O Conselho da União Europeia (UE) decidiu hoje (04.11.2023) finalizar a assinatura do Acordo-Quadro Avançado (AFA) e o Acordo Comercial Provisório (ITA), que constituem uma versão atualizada do Acordo de Associação com o Chile atualmente em vigor.
Esses termos finais do novo acordo fortalecerão as relações políticas e econômicas entre a UE e o Chile e aprofundarão a cooperação e o comércio. Ao mesmo tempo, ajudarão a abordar conjuntamente novos desafios globais.
A vice-presidente e ministra da Economia, Comércio e Empresa, Nadia Calviño, destacou que o acordo comercial UE-Chile contribuirá para melhorar a autonomia estratégica da UE, reforçando a segurança do abastecimento e as oportunidades de exportação das nossas empresas.
Assim, o Acordo-Quadro Avançado (AFA) é composto por componentes políticos, econômicos e sociais. cooperação e comércio e investimento, enquanto o Acordo Comercial Provisório (ACI) trata da liberalização de comércio e investimento.
Comércio e os benefícios do acordo
A UE é o terceiro maior parceiro comercial do Chile. Cerca de 99,9% das exportações da UE estarão isentas de tarifas quando o acordo entrar em vigor, o que deverá aumentar as exportações da UE para o Chile em até € 4.500 bilhões.
O acordo proporcionará maior acesso a Matérias-primas e combustíveis limpos como lítio, cobre e hidrogênio, que são cruciais para a transição para a economia verde.
Também facilitará a prestação de serviços por parte das empresas da UE. serviços no Chile, incluindo entrega, telecomunicações, transporte marítimo e serviços financeiros.

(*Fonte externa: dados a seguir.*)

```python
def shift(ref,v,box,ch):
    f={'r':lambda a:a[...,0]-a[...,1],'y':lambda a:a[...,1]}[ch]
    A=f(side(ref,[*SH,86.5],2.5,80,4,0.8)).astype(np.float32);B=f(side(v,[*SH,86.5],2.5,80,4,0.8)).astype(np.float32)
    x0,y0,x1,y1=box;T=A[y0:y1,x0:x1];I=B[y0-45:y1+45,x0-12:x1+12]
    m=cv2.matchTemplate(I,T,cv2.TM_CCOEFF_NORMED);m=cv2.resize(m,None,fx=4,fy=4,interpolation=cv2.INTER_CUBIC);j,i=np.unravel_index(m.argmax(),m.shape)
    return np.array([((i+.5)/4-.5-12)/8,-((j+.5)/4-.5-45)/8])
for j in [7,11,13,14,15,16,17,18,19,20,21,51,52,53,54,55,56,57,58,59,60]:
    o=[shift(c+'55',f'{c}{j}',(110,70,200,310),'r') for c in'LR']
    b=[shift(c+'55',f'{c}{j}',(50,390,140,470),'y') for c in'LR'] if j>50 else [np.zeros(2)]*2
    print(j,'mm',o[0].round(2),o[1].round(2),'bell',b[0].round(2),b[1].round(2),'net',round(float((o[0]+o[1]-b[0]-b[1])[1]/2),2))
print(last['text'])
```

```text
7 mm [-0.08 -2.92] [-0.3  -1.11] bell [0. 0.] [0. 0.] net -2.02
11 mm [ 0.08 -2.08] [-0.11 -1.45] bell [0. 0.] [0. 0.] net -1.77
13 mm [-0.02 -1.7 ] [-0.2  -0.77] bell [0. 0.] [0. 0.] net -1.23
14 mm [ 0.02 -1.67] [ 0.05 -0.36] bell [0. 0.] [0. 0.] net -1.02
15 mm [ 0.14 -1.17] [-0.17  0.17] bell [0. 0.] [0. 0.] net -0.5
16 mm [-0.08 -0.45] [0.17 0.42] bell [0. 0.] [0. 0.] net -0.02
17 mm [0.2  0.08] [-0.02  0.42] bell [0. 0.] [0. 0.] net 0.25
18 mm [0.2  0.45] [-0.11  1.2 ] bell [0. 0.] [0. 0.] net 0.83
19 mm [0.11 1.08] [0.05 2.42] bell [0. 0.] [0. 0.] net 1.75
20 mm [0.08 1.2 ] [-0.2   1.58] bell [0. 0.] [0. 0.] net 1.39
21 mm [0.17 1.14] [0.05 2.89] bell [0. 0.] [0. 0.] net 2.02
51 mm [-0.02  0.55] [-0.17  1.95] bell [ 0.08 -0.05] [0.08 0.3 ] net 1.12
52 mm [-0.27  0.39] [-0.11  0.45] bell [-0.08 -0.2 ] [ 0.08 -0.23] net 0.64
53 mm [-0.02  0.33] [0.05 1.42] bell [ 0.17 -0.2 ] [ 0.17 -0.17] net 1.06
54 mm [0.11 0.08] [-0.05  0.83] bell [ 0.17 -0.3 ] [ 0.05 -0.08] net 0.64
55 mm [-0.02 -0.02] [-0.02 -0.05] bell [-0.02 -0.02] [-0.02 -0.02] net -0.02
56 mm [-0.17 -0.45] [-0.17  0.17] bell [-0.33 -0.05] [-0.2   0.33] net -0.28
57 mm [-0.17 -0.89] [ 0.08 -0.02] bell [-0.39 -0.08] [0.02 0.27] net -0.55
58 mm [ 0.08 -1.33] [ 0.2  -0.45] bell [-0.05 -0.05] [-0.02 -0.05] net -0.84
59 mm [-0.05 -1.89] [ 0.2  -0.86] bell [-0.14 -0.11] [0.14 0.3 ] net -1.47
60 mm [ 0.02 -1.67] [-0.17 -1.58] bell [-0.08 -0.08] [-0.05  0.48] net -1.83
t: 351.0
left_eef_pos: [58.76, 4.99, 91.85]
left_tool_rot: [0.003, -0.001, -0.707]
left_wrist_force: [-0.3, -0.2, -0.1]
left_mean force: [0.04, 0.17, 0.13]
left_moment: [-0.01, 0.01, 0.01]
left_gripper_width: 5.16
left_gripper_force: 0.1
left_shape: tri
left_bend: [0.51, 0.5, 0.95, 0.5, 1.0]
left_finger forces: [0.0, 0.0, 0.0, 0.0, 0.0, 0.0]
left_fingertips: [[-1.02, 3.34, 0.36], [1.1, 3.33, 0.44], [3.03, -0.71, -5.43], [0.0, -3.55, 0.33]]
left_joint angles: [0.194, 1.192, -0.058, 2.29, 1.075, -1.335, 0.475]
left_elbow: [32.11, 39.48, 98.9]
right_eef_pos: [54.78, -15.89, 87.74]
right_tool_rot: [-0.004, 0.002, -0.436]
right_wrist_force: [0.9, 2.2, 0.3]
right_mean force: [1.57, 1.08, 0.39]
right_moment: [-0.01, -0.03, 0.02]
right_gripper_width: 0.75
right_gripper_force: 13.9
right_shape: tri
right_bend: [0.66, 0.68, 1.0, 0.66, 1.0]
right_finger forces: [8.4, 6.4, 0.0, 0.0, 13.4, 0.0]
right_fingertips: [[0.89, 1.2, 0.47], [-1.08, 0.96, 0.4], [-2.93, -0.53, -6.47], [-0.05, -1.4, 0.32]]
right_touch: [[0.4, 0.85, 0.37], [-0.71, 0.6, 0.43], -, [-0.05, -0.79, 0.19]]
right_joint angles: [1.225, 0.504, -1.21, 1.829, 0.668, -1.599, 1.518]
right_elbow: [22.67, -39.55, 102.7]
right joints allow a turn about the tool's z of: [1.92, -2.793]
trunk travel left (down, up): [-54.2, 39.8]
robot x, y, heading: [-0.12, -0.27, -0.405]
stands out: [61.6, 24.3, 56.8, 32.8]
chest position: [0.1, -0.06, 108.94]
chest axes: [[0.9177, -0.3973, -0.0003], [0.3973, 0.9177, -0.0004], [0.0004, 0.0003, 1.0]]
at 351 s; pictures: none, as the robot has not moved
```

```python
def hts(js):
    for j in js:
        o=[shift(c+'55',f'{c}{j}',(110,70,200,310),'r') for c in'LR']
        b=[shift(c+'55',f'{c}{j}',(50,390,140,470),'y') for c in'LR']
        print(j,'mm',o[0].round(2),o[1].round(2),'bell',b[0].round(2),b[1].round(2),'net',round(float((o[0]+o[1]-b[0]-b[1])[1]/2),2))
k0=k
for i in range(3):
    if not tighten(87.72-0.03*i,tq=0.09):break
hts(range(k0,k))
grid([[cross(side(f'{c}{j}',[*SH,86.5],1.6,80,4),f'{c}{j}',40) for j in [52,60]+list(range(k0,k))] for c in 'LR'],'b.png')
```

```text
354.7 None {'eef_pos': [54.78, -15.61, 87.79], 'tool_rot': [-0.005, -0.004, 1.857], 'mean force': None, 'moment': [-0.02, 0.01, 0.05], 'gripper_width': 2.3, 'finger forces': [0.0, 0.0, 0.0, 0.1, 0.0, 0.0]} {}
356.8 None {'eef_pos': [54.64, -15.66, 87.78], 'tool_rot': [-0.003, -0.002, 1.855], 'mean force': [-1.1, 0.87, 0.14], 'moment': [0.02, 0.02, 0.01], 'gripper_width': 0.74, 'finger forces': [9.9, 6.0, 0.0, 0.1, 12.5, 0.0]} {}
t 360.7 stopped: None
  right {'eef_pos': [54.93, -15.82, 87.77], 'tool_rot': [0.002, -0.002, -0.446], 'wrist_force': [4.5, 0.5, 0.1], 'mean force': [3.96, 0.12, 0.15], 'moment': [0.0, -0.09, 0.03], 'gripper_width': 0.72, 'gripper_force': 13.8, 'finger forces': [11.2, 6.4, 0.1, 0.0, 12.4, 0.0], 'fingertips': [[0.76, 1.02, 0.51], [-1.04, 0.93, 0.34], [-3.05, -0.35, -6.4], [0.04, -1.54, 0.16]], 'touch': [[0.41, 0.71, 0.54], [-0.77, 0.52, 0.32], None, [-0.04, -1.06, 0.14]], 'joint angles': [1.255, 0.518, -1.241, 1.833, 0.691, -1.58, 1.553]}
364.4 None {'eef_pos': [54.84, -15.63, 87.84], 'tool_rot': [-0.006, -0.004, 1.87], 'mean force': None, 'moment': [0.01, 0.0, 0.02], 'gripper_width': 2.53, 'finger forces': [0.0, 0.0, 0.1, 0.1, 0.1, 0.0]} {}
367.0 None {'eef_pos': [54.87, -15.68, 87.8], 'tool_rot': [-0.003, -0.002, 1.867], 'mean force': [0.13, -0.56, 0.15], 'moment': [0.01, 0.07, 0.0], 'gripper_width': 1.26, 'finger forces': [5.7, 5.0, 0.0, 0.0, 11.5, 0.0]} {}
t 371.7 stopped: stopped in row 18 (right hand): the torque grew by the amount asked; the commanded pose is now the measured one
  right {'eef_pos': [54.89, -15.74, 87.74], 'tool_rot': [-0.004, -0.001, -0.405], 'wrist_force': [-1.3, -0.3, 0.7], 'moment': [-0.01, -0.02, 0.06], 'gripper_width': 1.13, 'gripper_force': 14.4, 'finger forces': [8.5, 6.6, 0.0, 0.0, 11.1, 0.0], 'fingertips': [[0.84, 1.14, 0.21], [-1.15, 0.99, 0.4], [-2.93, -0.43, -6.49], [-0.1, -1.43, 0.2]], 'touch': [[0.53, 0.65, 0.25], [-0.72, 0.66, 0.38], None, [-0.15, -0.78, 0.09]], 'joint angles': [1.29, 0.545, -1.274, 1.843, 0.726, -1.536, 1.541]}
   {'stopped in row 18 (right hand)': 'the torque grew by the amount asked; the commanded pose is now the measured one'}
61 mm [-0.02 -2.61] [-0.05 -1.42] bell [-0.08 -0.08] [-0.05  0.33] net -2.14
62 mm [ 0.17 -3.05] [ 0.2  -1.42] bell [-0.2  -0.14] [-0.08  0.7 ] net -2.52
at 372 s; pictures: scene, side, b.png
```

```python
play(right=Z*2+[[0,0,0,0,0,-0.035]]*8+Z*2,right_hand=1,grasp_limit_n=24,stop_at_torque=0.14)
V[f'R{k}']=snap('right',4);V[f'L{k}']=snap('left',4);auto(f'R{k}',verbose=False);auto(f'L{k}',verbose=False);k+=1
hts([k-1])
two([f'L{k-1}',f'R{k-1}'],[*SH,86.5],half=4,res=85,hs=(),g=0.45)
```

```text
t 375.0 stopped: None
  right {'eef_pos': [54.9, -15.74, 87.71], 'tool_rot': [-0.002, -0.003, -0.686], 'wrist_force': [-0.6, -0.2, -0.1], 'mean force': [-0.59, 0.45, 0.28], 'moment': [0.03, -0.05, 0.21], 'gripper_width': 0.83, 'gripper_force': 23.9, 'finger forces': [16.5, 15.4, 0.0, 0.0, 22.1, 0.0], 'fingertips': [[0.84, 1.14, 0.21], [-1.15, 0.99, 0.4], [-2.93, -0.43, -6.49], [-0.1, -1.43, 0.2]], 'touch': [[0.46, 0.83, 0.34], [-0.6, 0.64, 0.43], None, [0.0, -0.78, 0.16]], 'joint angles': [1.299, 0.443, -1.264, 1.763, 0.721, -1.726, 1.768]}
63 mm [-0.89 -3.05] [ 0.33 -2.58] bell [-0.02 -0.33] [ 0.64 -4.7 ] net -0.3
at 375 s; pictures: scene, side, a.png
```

Ele dará o mesmo tratamento ao investidores da UE no Chile do que para investidores chilenos e dará às empresas da UE melhor acesso aos contratos públicos chilenos para bens, serviços, obras e concessões de obras, e vice-versa.
O acordo inclui um capítulo dedicado à pequenas e médias empresass para ajudar a garantir que as empresas menores se beneficiem totalmente do acordo, inclusive reduzindo a burocracia.
A cerimônia de assinatura dos acordos (AFA | ITA) está prevista para ocorrer em meados de dezembro. A aprovação legislativa do texto será necessária na UE e no Chile para que essas novas disposições entrem em vigor.